The World Bank’s annual Doing Business report died a sad death a few weeks ago amid a gathering head of criticism about political interference, but the original idea was a good one. Launched in 2003 as a means of trying to quantify qualitative judgments about countries’ business environments, the trade component, Trading Across Borders, was particularly useful in getting policymakers to take a broader view than just considering tariffs.

It’s pretty obvious to anyone trying to do business in a lot of emerging markets that clogged borders are often far more important a constraint on trade than taxes. You can just look at the experience of sub-Saharan Africa, where a lot of countries cut tariffs significantly as part of the IMF and World Bank’s structural adjustment programmes of the 1980s and 1990s and yet failed to be rewarded with a lot more integration into the global economy.

Technically, and often politically, it’s a lot harder to get a government to clean up a corrupt customs service or computerise goods declarations than change a tariff schedule. Doing Business was predicated on the idea that information on those issues would breed competition between governments. The WTO’s Agreement on Trade Facilitation (TFA) which came into force in 2017 — the closest thing to a substantive multilateral deal since the WTO was created in 1995 — also aimed to give countries best-practice benchmarks. For low-income countries, reform would supposedly have development aid attached.
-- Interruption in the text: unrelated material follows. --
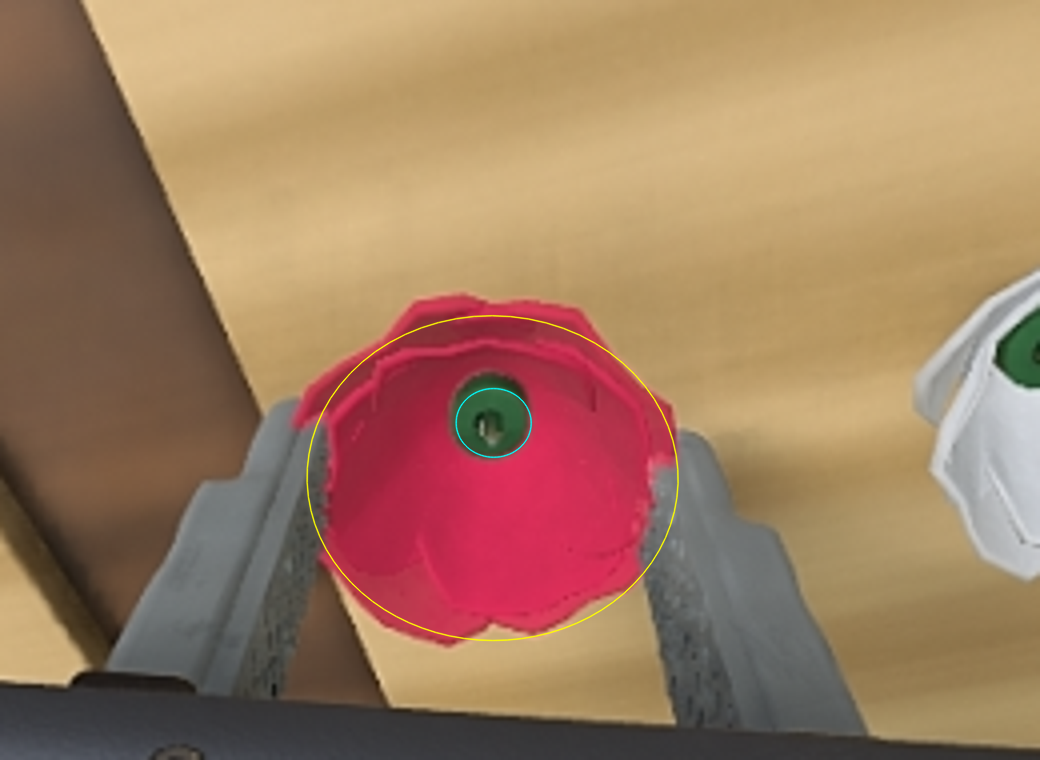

But here’s the problem. Said measures are always going to be less precise than the percentage rate on a tariff. (What counts as a single procedure when you’re doing the formalities for shipping a 20ft container, anyway?) The OECD (admittedly something of a competitor in this area, as it has its own trade facilitation indicators) points out that reality on the ground often doesn’t match paper regulations. It found that Doing Business figures overlook the big differences in the treatment of different companies in the same country. An attempt to replicate the Doing Business indicators by a Brazilian business association found similar.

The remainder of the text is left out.